From: Koobee Wublee on 27 Aug 2006 18:17 Daryl McCullough wrote: > Koobee Wublee says... >> ** ds^2 = c^2 dt^2 / (1 + K / r) - (1 + K / r) dr^2 - (r + K)^2 dO^2 >> ** ds^2 = c^2 (1 - K / r) dt^2 - dr^2 / (1 - K / r) - r^2 dO^2 > >> The reason for it this is that the first form of the metric is obtained >> from the second (for which r>0) by means of the coordinate change: > > >How do you know which of the two is the first form? And why? > > If you compute the area of a sphere of radius r and constant t using > the top metric, you will find that it is > > 4 pi (r+K)^2 > > which implies that the effective radius is r+K, not r. Wrong. The surface area of a sphere is always (4 pi r^2) where r is the radius of the sphere. How do you know which of the two is the first form? And why? > >> ...where you are recycling the letter "r" in the first form where I > >> have used "u". Look at the formula r=u+K. It's patently obvious that > >> when r changes between 0 and infinity then u changes between -K and > >> infinity. Tell me, is this not true? > > > >No. > > Are you saying that it's not true that if we start with > > ds^2 = c^2 (1 - K / r) dt^2 - dr^2 / (1 - K / r) - r^2 dO^2 > > and change variables to u = r-K, then we obtain > > ds^2 = c^2 dt^2 / (1 + K / u) - (1 + K / u) du^2 - (u + K)^2 dO^2 Yes, this is true.

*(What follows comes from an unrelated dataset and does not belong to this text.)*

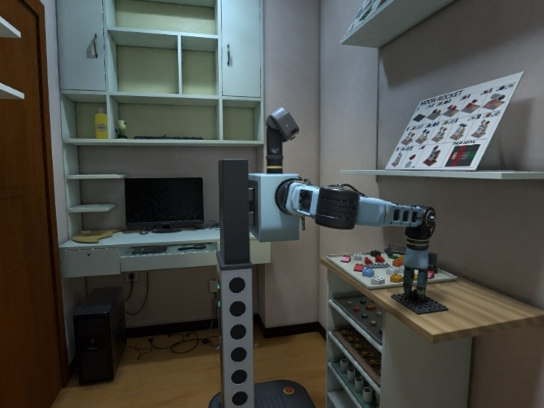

You can also start with the following trial equation (Safartti's term). ds^2 = c^2 (1 - K / u) dt^2 - du^2 / (1 - K / u) - u^2 dO^2 Setting (u = r + K), you get ds^2 = c^2 dt^2 / (1 + K / r) - (1 + K / r) dr^2 - (r + K)^2 dO^2 You can also start with the following trial equation. ds^2 = c^2 dt^2 / (1 + K / u) - (1 + K / u) du^2 - (u + K)^2 dO^2 Setting (u = r - K), you get ds^2 = c^2 (1 - K / r) dt^2 - dr^2 / (1 - K / r) - r^2 dO^2 You can also start with the following trial equation. ds^2 = c^2 dt^2 / (1 + K / u) - (1 + K / u) du^2 - (u + K)^2 dO^2 Setting (u = K^2 / r), you get ds^2 = c^2 dt^2 / (1 + r / K) - (1 + r / K) (K^4 / r^4) dr^2 - (K^4 / r^2) (1 + r / K)^2 dO^2 If the following is a valid metric, ds^2 = c^2 A(r) dt^2 - B(r) dr^2 - C(r)^2 dO^2 Then, the following is also a valid metric. ds^2 = c^2 A(u) dt^2 - B(u) (du/dr)^2 dr^2 - C(r)^2 dO^2
From: Koobee Wublee on 27 Aug 2006 18:27 JanPB wrote: > Koobee Wublee wrote: > > JanPB wrote: > > > Koobee Wublee wrote: > > >> ** ds^2 = c^2 dt^2 / (1 + K / r) - (1 + K / r) dr^2 - (r + K)^2 dO^2 > > >> ** ds^2 = c^2 (1 - K / r) dt^2 - dr^2 / (1 - K / r) - r^2 dO^2 > > >> > > >> K is an integration constant chosen to fit Newtonian result. It is > > >> > > >> ** K = 2 G M / c^2 > > >> > > >> How do you know which of the two is the first form? And why? > > > > > > If one starts - as is usual - with a spherically symmetric > > > (t,r,theta,phi)-space with r>0, etc., then any spherically symmetric > > > metric can be locally written in the two forms we had before (not the > > > two forms you wrote above - the two forms with the sign switch). One > > > solves the Einstein equations which describe a metric (uniquely, > > > because the equations happen to be ODEs in this case) described by > > > components which happen to blow up at r=2m in that basis. This is your > > > second equation. > > > > Of course, r >=0. This is spherically symmetric polar coordinate. > > Yes, although there is nothing magical about 0. It's just a convention > everyone uses by analogy with the planar polar coordinates. One can > assign the number 42 to the centre of symmetry. With the following spacetime, ds^2 = c^2 dt^2 / (1 + r / K) - (1 + r / K) (K^4 / r^4) dr^2 - (K^4 / r^2) (1 + r / K)^2 dO^2 How do you specify a distance 2 AU from the center of the sun? > > > If one started instead with a spherically symmetric > > > (t,r,theta,phi)-space with labelling set so that r>-K (K - some number) > > > then you'd end up with the solution that looks like your first > > > equation. Same thing, different chart. > > > > Is there any reason for you to avoid my simple question? > > I though I'd just answered it. I assume it was "How do you know which > of the two is the first form?" Did you mean something else? I assumed > you meant "how does one know to which form r>0 applies to?". You did not answer my question. I am expecting a 'first' or 'second' answer following by an expalantion on why the answer is 'first' or 'second'.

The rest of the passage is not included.